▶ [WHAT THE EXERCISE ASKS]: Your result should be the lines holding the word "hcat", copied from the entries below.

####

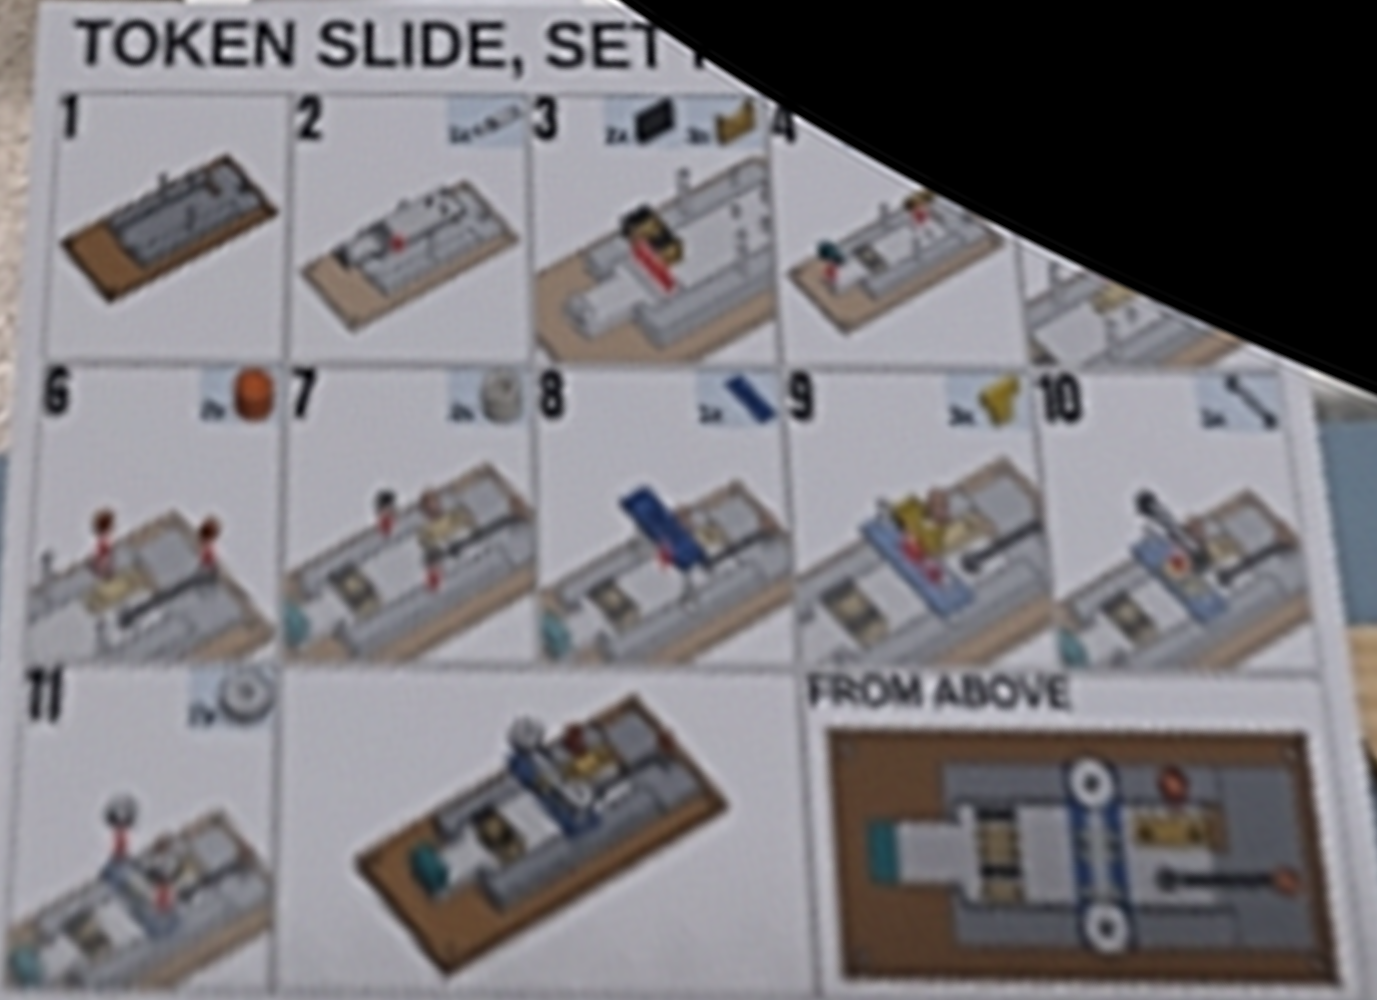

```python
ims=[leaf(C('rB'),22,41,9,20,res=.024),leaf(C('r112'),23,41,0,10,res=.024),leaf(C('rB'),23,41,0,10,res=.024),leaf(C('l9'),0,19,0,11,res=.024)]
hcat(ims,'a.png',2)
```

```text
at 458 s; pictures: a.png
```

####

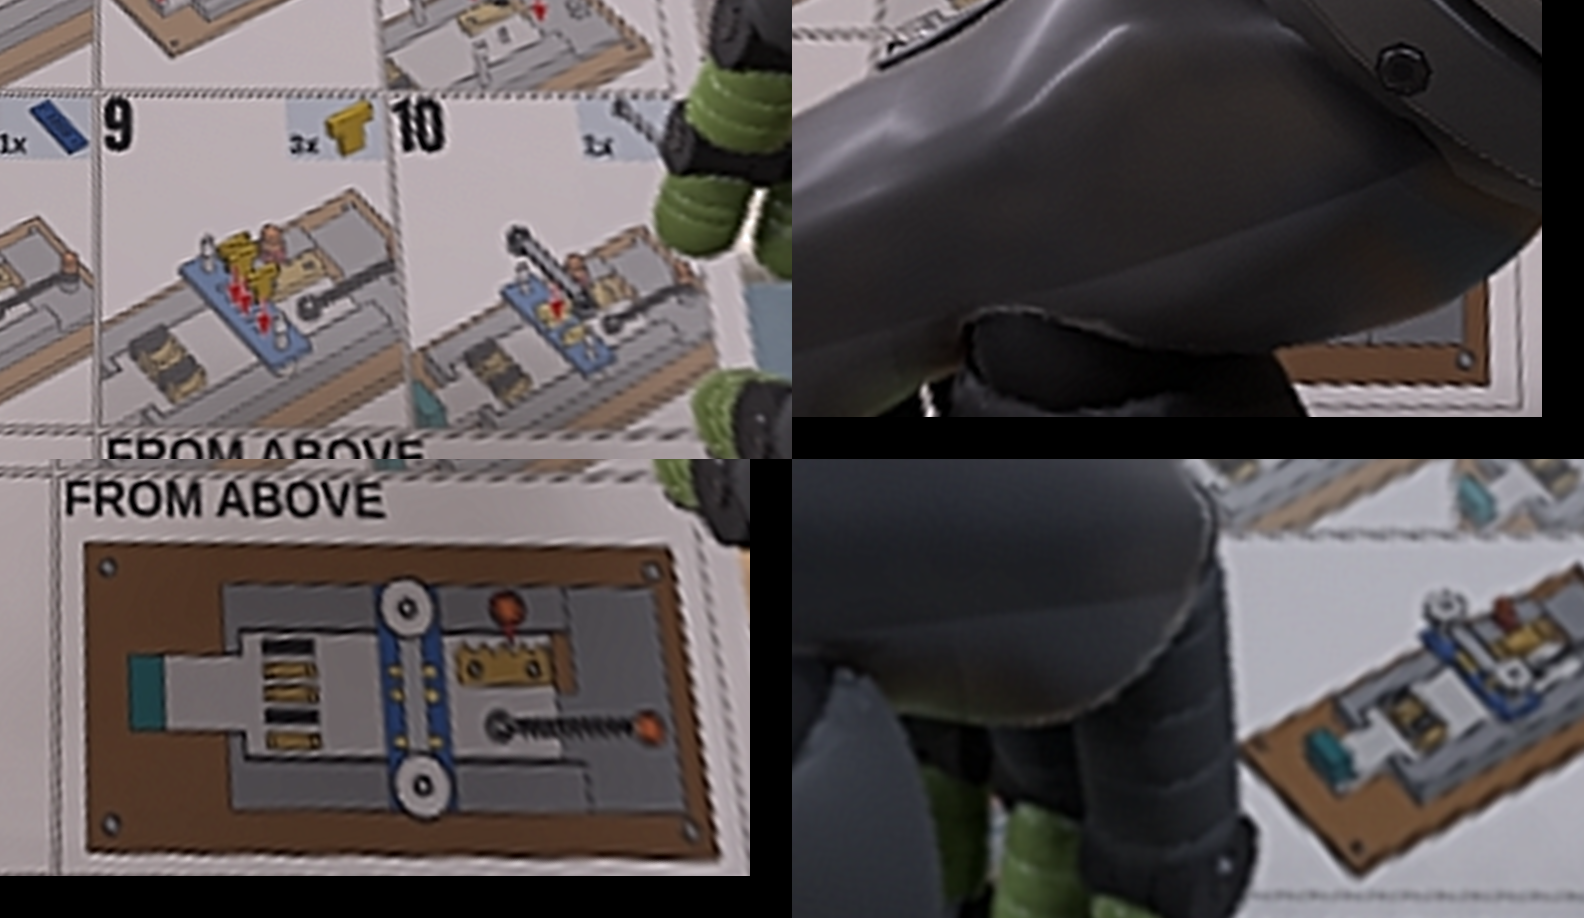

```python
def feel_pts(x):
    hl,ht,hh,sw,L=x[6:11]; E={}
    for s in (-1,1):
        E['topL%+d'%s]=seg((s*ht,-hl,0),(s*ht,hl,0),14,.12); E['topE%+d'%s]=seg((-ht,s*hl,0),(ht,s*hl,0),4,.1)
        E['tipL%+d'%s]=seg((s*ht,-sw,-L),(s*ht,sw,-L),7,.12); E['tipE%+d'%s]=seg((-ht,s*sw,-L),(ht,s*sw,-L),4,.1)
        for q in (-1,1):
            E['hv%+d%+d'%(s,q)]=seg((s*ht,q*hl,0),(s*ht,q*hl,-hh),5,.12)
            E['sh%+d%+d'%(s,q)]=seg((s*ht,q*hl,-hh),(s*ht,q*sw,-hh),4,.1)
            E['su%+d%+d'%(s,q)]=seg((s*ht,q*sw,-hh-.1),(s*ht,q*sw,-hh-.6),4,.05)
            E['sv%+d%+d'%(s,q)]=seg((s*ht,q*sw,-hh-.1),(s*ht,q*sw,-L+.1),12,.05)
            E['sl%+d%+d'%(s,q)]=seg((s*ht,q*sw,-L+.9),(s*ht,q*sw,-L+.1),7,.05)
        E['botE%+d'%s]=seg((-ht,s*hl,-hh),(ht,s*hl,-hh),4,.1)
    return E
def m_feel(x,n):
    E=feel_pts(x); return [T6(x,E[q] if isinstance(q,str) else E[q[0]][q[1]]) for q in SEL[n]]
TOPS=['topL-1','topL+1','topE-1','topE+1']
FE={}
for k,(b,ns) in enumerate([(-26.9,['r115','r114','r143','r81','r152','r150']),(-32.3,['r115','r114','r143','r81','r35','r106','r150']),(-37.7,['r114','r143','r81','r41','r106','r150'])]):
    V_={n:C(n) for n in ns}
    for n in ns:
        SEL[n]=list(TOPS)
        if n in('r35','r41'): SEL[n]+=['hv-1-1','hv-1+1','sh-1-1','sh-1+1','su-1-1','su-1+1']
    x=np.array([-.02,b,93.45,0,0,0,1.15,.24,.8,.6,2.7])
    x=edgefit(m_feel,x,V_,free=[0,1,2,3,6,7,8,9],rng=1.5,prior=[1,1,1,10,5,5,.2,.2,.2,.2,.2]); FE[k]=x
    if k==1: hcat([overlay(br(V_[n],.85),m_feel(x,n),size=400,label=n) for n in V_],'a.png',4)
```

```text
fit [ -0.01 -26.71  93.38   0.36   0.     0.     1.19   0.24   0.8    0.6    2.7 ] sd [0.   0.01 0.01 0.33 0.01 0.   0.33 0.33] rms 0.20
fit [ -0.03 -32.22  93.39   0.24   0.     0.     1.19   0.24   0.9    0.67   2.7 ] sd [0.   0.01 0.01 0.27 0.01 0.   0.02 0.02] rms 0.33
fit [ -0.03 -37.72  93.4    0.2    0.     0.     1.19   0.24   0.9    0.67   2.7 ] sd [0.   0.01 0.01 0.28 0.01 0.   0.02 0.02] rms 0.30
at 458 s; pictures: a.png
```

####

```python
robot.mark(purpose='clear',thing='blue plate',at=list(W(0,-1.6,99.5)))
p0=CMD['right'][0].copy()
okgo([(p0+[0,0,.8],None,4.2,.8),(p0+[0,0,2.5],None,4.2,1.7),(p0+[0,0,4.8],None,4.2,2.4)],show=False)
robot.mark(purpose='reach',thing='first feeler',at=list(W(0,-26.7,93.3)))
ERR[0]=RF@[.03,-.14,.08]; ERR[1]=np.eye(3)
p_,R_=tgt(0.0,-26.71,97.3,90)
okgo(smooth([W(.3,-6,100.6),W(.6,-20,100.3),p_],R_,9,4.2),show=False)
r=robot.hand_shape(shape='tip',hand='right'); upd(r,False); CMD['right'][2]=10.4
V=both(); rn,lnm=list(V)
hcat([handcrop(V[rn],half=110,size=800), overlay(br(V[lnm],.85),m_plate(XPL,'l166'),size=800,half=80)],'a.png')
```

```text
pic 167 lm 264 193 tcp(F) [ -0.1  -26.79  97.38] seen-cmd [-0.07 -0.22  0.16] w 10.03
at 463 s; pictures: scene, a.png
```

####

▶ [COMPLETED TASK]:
hcat(ims,'a.png',2)
    if k==1: hcat([overlay(br(V_[n],.85),m_feel(x,n),size=400,label=n) for n in V_],'a.png',4)
hcat([handcrop(V[rn],half=110,size=800), overlay(br(V[lnm],.85),m_plate(XPL,'l166'),size=800,half=80)],'a.png')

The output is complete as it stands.